21 de marzo 2011 - 00:00

Moyano apunta a Zannini y busca potenciar a De Vido

Julio De Vido, Facundo Moyano
Julio De Vido, Facundo Moyano
«Que Zannini se tome un helicóptero y se vaya». Fue una metáfora. O trató de serlo. Ardía el moyanismo, furioso, en horas fatídicas cuando, todavía, el Gobierno no había reaccionado por la convocatoria de Hugo Moyano al paro, con movilización a Plaza de Mazo, que 24 horas más tarde congeló.

La personificación en Carlos Zannini, graficada en la frase que lanzó un dirigente sindical, encontró en el confuso episodio judicial contra el camionero y su hijo Pablo el canal para expresar un malestar que, sin nombres propios, hace tiempo mastica el moyanismo.

Este diario lo traslució a principios de la semana pasada, tras las reacciones de Facundo Moyano por el «ninguneo» que, según dijo, fue víctima la Juventud Sindical que comanda en torno al acto de Huracán, pero que formalizó un debate más hondo: entre kirchnerismo blanco y kirchnerismo negro.
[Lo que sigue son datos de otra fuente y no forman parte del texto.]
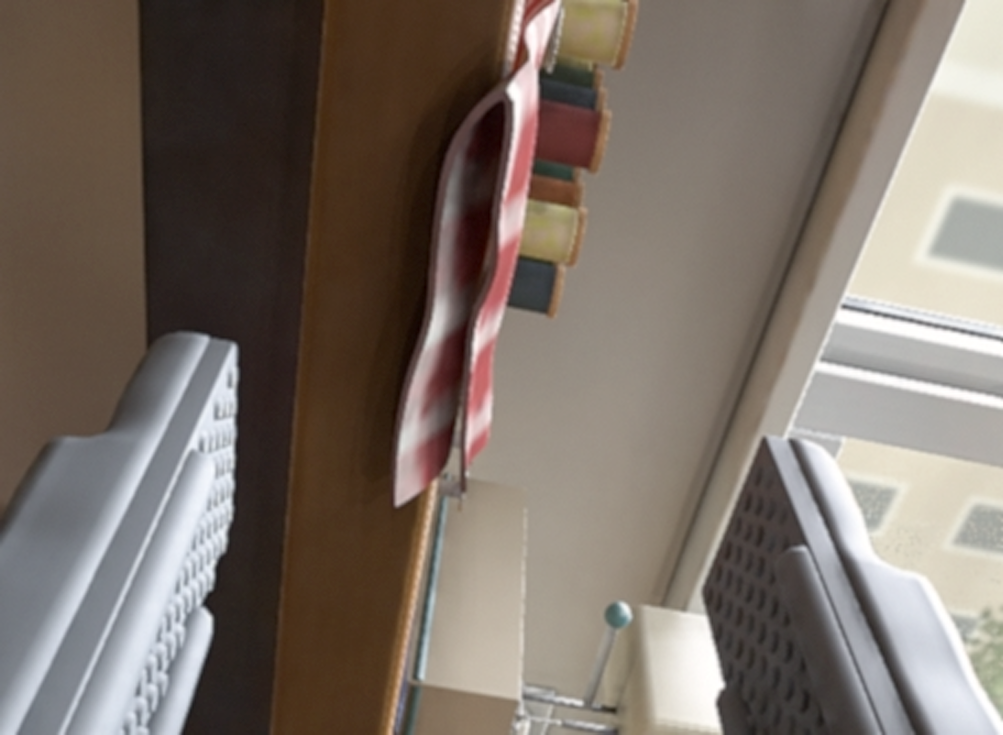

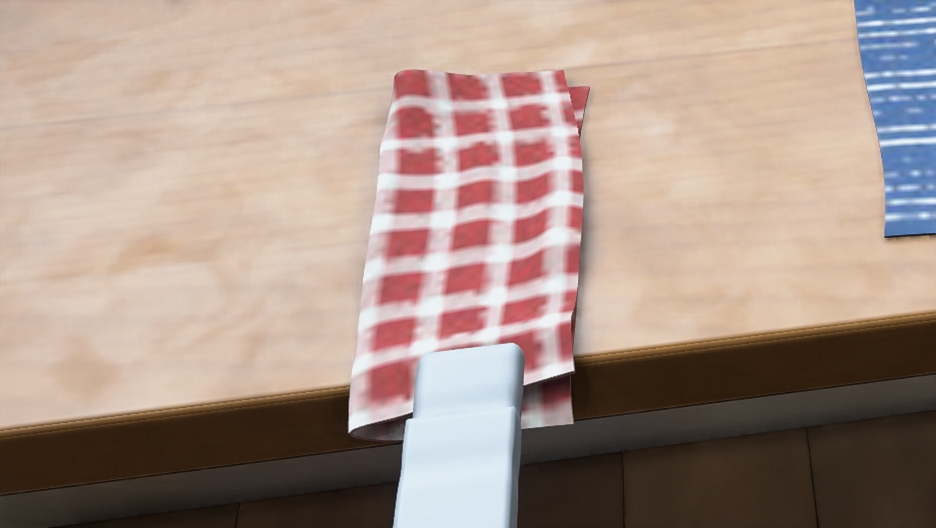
Zannini, advierten en las cercanías del camionero, expresa el ala «progre»; un escalón abajo ubican, en ese mismo bloque, a Juan Manuel Abal Medina. Se trata, no casualmente, de los dos funcionarios que más escucha la Presidente. Se cuidan, sin embargo, de castigar a Cristina de Kirchner.

Parece una remake invertida de los 70, cuando la juventud maravillosa denunciaba un «cerco» en torno a Juan Perón.
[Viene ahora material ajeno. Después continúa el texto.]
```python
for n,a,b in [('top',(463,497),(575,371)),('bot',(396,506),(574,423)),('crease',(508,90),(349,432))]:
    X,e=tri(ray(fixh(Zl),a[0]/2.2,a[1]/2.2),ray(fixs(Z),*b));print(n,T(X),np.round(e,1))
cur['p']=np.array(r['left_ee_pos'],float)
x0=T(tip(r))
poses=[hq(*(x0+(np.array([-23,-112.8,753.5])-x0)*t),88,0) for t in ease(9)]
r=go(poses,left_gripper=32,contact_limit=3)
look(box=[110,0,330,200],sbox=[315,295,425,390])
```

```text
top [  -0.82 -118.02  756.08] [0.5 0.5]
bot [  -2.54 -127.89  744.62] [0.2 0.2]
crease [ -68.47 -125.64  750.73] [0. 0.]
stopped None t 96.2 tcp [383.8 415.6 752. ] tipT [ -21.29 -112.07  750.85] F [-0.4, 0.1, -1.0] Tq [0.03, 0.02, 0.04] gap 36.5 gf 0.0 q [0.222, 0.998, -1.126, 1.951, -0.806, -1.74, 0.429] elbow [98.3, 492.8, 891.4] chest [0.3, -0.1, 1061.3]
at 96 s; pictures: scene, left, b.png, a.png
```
Julio De Vido, históricamente más cercano a los gremios y a los gobernadores e intendentes, encarna la vía de acceso del peronismo clásico. Pero este ministro, entre agotado y aislado, perdió incidencia en la toma de decisiones.
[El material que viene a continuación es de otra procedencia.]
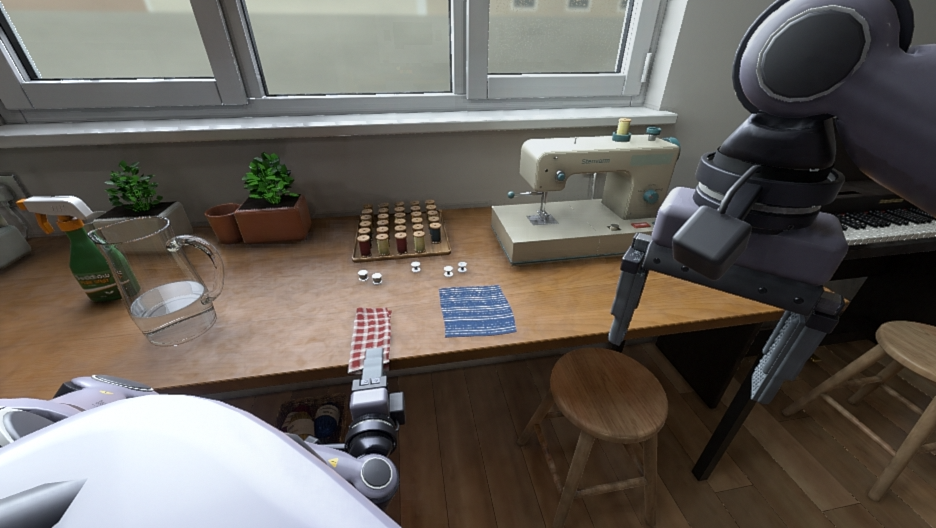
El fin de semana, mitigado el pico de la crisis, la jerarquía sindical confiaba en que luego del conflicto con Moyano, en el que el Gobierno reaccionó con delay, De Vido vuelva a recuperar el protagonismo de otros tiempos. Fue, en rigor, quien negoció con Moyano.

El ministro de Planificación contó, en estas horas, con el respaldo de otros caciques sindicales -incluso el propio Héctor Recalde- que coincidieron, casi sin grietas, en plantearle que agote todos los recursos para levantar, cuanto antes, la medida de fuerza.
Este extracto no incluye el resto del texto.